Government gathers input on intergenerational farm transfers

The Canadian Federation of Agriculture continues to push for a comprehensive review of the Income Tax Act

MOOSE JAW, Sask. — Finance Canada is holding consultations this month on how to enable intergenerational farm transfers.

Canadian Federation of Agriculture vice-president Norm Hall said the department committed to the consultations after efforts last summer and autumn to overturn proposed federal tax changes that would hinder farm transfers.

He told the Farming For Profit? annual conference that the changes the federal government eventually made weren’t perfect but they “opened up a space to discuss intergenerational transfers and treatment under the Income Tax Act.”

Hall will chair the western Canadian consultation in Regina.

He said the federal government’s target of $75 billion in agricultural exports by 2025 would be threatened by a policy that hinders investment in the industry.

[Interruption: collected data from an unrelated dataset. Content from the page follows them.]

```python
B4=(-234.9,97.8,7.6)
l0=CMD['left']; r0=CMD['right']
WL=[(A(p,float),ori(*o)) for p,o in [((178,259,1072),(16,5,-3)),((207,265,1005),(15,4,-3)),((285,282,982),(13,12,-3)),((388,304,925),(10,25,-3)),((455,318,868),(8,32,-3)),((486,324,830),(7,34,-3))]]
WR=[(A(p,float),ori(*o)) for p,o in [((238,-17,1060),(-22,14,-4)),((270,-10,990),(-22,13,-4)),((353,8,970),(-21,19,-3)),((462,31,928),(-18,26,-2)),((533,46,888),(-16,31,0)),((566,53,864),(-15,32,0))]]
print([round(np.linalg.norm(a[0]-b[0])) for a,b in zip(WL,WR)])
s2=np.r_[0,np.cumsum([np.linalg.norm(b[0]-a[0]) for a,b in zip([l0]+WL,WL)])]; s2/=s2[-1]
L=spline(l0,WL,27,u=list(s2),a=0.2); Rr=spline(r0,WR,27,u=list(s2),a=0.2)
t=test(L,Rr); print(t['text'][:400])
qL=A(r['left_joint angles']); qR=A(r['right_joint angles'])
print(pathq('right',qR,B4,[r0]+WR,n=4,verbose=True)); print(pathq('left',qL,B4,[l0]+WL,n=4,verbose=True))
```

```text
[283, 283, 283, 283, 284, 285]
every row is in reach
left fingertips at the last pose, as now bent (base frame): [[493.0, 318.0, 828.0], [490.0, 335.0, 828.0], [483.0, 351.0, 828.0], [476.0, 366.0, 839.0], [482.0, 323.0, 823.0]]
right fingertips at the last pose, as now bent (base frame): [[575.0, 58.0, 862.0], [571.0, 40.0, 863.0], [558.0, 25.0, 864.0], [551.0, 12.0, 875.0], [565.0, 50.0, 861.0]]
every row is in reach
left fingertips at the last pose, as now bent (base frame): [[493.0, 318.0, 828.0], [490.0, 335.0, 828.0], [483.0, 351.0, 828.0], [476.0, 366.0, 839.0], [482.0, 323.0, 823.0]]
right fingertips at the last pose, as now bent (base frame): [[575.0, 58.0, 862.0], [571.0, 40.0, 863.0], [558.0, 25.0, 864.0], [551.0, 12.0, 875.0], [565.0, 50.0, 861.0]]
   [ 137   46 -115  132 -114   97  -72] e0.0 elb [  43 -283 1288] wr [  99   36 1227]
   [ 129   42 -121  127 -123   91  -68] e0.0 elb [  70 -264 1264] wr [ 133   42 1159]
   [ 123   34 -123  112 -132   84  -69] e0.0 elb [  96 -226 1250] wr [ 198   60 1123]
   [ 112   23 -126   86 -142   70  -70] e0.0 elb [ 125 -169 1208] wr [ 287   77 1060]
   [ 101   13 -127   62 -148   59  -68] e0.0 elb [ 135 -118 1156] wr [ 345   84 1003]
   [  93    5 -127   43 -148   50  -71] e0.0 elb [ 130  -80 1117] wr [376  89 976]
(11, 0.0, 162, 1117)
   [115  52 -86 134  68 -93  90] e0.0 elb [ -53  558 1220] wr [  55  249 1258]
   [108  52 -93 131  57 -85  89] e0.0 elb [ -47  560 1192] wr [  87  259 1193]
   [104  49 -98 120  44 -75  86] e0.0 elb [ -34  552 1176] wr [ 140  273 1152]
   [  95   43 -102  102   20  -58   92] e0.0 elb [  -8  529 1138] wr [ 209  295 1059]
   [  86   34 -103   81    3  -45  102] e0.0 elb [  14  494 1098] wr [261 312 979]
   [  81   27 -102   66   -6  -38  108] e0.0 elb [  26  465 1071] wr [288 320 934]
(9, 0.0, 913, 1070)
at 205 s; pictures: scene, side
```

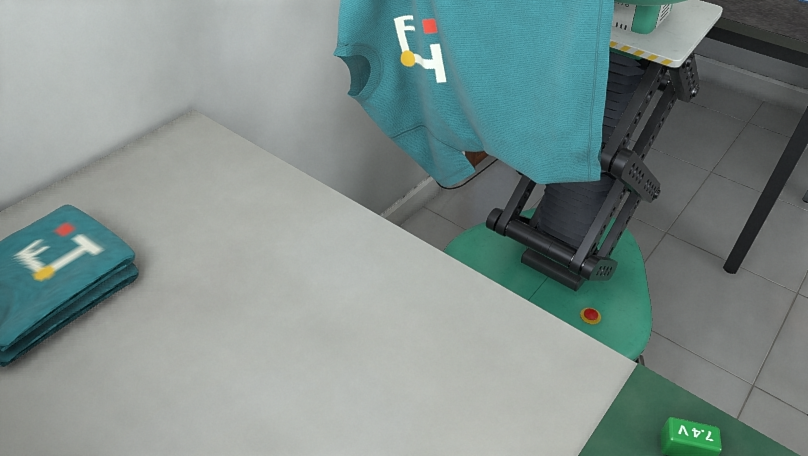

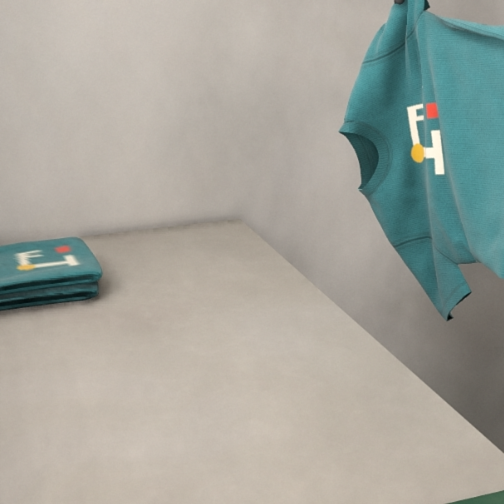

“Tax policy directly affects the level of farm investment, influencing the extent to which farmers invest in new equipment (and) innovative technology, but also where these investments are made,” Hall said.

“Tax policy also affects how costly it is to transfer your farm and dictates your operational structure.”

Farming is subject to unique variability in income, he said, and tax policy can help in that regard.

The CFA continues to push for a comprehensive review of the Income Tax Act, particularly in light of American tax reforms that will affect competitiveness, he told the conference.

“We believe this also warrants some immediate actions to respond to this change in competitiveness landscape,” Hall said.

Those include ensuring farms can use small business deductions. Hall said 2016 changes mean farms could lose the deduction if they sell product to a related business.

“An exemption for affiliated farm corporations is needed to address this,” he said. “There are also restrictions on the ability to claim farm losses if the farm isn’t your primary source of income, and this needs to be addressed to ensure non-farm investors can invest in agriculture like any other sector.”

He said there should be an offer of first-year depreciation on farm equipment, which is available in the United States.

And, he said the next generation has to be able to financially help operations. Changes to the definition of family member to include more than just children and grandchildren would be beneficial.

“Second, make sure siblings and other family members don’t face unique barriers that non-family members don’t,” he said.

Asked if the agriculture department had been aware of the proposed tax changes before they were made public, Hall said agriculture department staff said they knew nothing.

He noted that similar proposals from finance made during the previous Conservative government didn’t go anywhere.

Ken Rosaasen, a farmer and retired agricultural economist, said he understood the same thing had happened with the proposal to end grain cash ticket deferrals.

Hall said finance officials believed that since the Canadian Wheat Board had been abolished, farmers didn’t need the deferrals anymore and were set straight by farmers.

“They finally said, ‘yeah, OK, business as usual,’ ” Hall said. “That means we’re deferring all grains, but according to legislation there’s only five grains available for deferral — wheat, barley, oats, canola and flax. So, is it business as usual or business per legislation? They’re looking into that.”

He also said CFA asked officials to look into livestock deferrals as well so that producers don’t have to wait for drought or flood and someone to decide they can claim tax deferrals when they have to downsize herds.

Conference host and University of Florida agricultural economist Andy Schmitz said he’s convinced that bureaucrats in Washington know nothing about farming or agriculture.

“Does anybody know anything about agriculture in Ottawa?” he asked.

Hall said federal bureaucrats, most from the East and urban, know little about western agriculture and many MPs are in the same position.

“Trying to get the western view over there is extremely difficult,” he said.